That’s an aspect of Supreme Court appointment process that didn’t necessarily use to be there. I mean, if you look at kind of who got appointed to the Supreme Court before and the confirmation process, it was really simple. Ruth Bader Ginsburg was almost unanimous in her approval to the Supreme Court. In the ‘50s, there are Supreme Court Justices who had confirmation hearings that lasted a day. Now, it’s arguably a Supreme Court appointment is the greatest prize in American politics. It might be more important than the presidency. And so, it’s lent itself to all kinds of manipulation where possible. And so, the current composition of the court is certainly a question of luck but it’s also a question of strategy sometimes too, and you haven’t seen that in the past.
Meghan Steenburgh: I think one of the first times in modern times that we heard about it was in 2019 specifically when Democrat candidate for president, now Transportation Secretary, Pete Buttigieg, revived the idea and many were calling it radical at that moment during a debate when now President Biden was asked about it. He said, “Well, if I become president, I’ll gather scholars to take a look at it.” He signed an executive order in April of 2021 to examine whether changes need to be made to the Supreme Court and that report was released in December of 2021.
Essentially, it just said, we’re here representing both sides. It takes literally, it says no position on strength or validity of any argument did the commission and this report help clarify anything for you for those in the academic circles and I guess within that too, what did they get right, what did they get wrong?
Todd Berger: It’s a really interesting question. Joe Biden who is an institutionalist, right, he’d been in the Senate most of his adult life. I chaired the Senate Judiciary Committee, has sort of long stated and been on the record against the idea of Supreme Court reform or adding judges or court packing or whatever you want to call it. He, at one point, called it a boneheaded idea, but there was a tremendous amount of pressure that he was facing during the campaign from progressives within his own party to do something about the current construction of the Supreme Court.
That occurred for a couple of reasons. I mean, it occurred because of the Gorsuch appointment the Democrats view as having been stolen from them. Amy Coney Barrett was ultimately sort of appointed to the Court at a time when already millions of Americans had voted into the confirmation hearing that took place was two weeks after the vote and we can talk about it a little bit more later on if you would like, but the expanding use of the shadow docket. The way in which the shadow docket worked with these justices taking cases more and more case from the shadow docket in a much quicker process, much more truncated process than they ever had before and they were significant cases with significant impact that they had been taking. There’s this point where the progressives started demanding change.

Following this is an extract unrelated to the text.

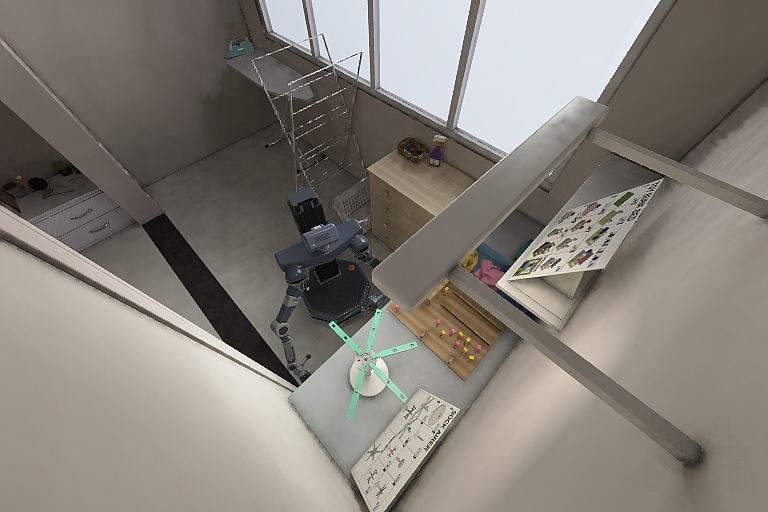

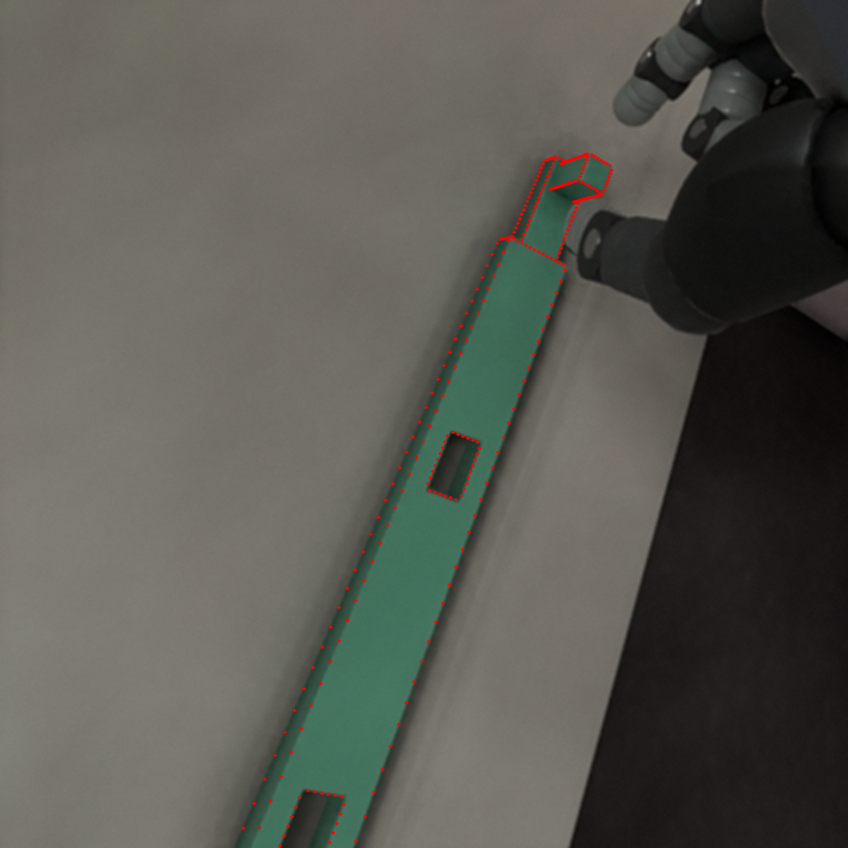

What do you do if you’re Joe Biden? On the one hand, you’ve been opposed to the idea of reforming the Court, at the same time, people within your party are irate and you have to do something. And so, what he came up with is the classic Washington solution, which is, let me appoint a blue-ribbon committee to study and that seemed to work for a period of time.
I think what’s really interesting about that committee is unlike other presidential committees, it was specifically tasked not with making concrete recommendations. It was told, evaluate the historic role of the Supreme Court in American history and then evaluate potential Court reforms and say what are the positive aspects of those Court reforms and what are the potential negative aspects of those Court reforms, and never ultimately coming up with a solution. It was structured that way.

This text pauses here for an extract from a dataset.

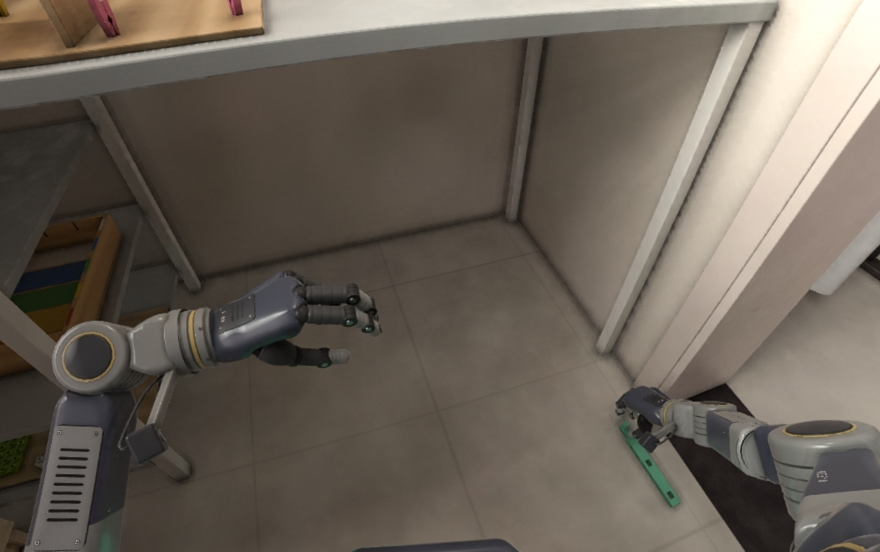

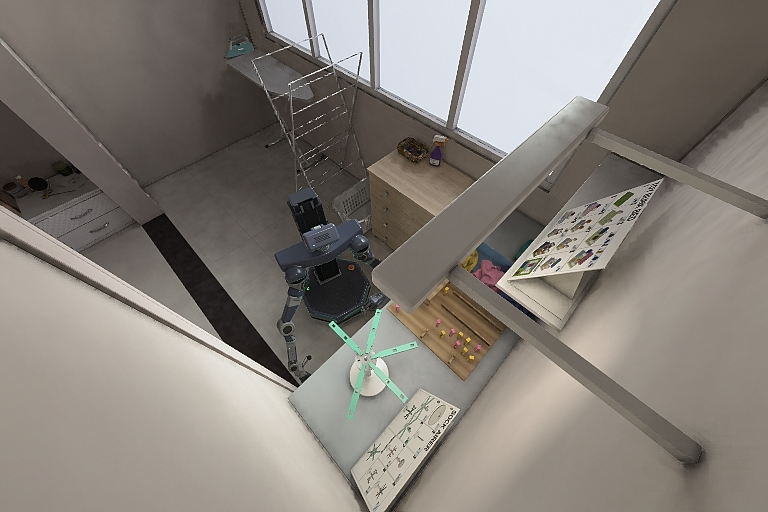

If you wanted to structure a committee in a way that would be totally ineffectual, that’s probably a good way to do it. It’s different than all other presidential commissions have been structured and somebody had said about that, they compared it to the kind of the idea that if a tree falls in the woods and no one’s around and doesn’t make a sound, well, if you have a presidential commission and it’s not tasked with making specific recommendations, does anybody care? We know the answer to that. The answer was no, at least, until till Dobbs and some more recent Supreme Court decision. If you want me to have a little bit more about the structure that committee and what it looked like, and then we can kind of get into its proposals?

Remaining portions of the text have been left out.